A lesão de DeMarcus Cousins na noite de sexta-feira vai muito além do que o próprio jogador machucado, não podendo atuar pelo resto da temporada. A ruptura do tendão de Aquiles do pivô, que ocorreu a 15s do fim da vitória contra os Rockets, pode mudar o cenário da próxima intertemporada, do próprio New Orleans Pelicans e até da NBA num futuro não muito distante.

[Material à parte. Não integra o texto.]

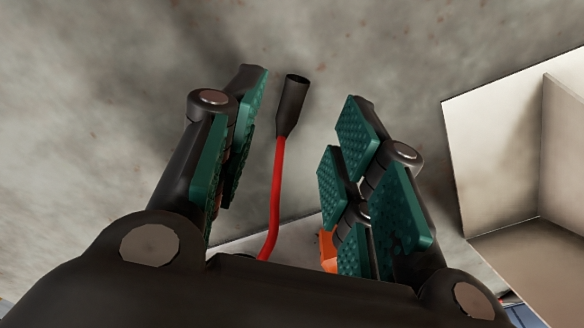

Primeiramente, vamos nos preocupar com o indivíduo. Cousins estava na melhor temporada de sua carreira, com média de 25,2 pontos, 12,9 rebotes, 5,4 assistências, 1,6 roubos, 1,6 tocos e 2,2 bolas de 3 pontos. Ele definitivamente se tornou um dos melhores e mais completos pivôs da NBA desde que chegou aos Pelicans, há exatamente um ano. Além disso, no próximo mês ele seria titular do All-Star Game pela primeira vez na carreira.
Aos 27 anos, ele vivia o auge, mas agora é improvável que retorne a essa forma novamente. O precedente para os que tiveram essa mesma lesão na NBA não é nada animador.
Recentemente, lembramos de Kobe Bryant, que basicamente encurtou sua carreira pois nunca mais foi o mesmo depois de romper o tendão de Aquiles. O mesmo aconteceu com Chauncey Billups. Brandon Jennings não está nem mais na NBA com 28 anos depois de sofrer essa mesma lesão em 2016-17.
Nenhum deles é pivô, mas o caso mais próximo foi o de Elton Brand, que rompeu o tendão de Aquiles em 2007 aos 27 anos e nunca mais foi o mesmo, deixando o status de All-Star para aos poucos ir tendo menos valor na Liga até chegar a uma aposentadoria discreta.
Cousins está em último ano de contrato e seria o principal pivô disponível. Times como Los Angeles Lakers eram especulados como possíveis destinos para ele, que estaria elegível para um contrato de 5 anos e mais de US$ 170 milhões se ficasse em Nova Orleans.
Com uma lesão dessas, onde o tempo de recuperação varia de 6 a 10 meses, é bem provável que os times sejam mais cautelosos com ele.
Para os Pelicans
Para a franquia, no momento atual, a temporada tomou um contorno preocupante. New Orleans é o sexto no Oeste (27-21) e tem apenas 3 jogos de vantagem para o nono, o Los Angeles Clippers. E Cousins era peça fundamental do time.
Com ele em quadra, os Pelicans fazem 38,8 pontos no garrafão por jogo. Sem ele, 11,3. Ou seja, Alvin Gentry vai ter que achar uma outra forma de suprir essa ausência no seu estilo de atuar.
Dos 34 jogos restantes dos Pelicans, 17 são contra times em posição de playoff atualmente, além de mais 3 contra os próprios Clippers.
No futuro
Desde que chegou à NBA, em 2012, Anthony Davis só foi aos playoffs uma única vez, em 2015, sendo varrido pelos Warriors. Certamente a competitividade da franquia nos próximos anos será um fator importante para o pivô ficar ou não além de 2020, quando ele vira agente livre.
Os Pelicans já têm mais de US$ 120 milhões comprometidos em salários na próxima temporada, acima do teto da NBA. Isso dá à franquia pouca flexibilidade para assinar com agentes livres sem ser Cousins.
De qualquer forma, a lesão de Cousins foi uma fatalidade para ele, Pelicans e o fã de NBA.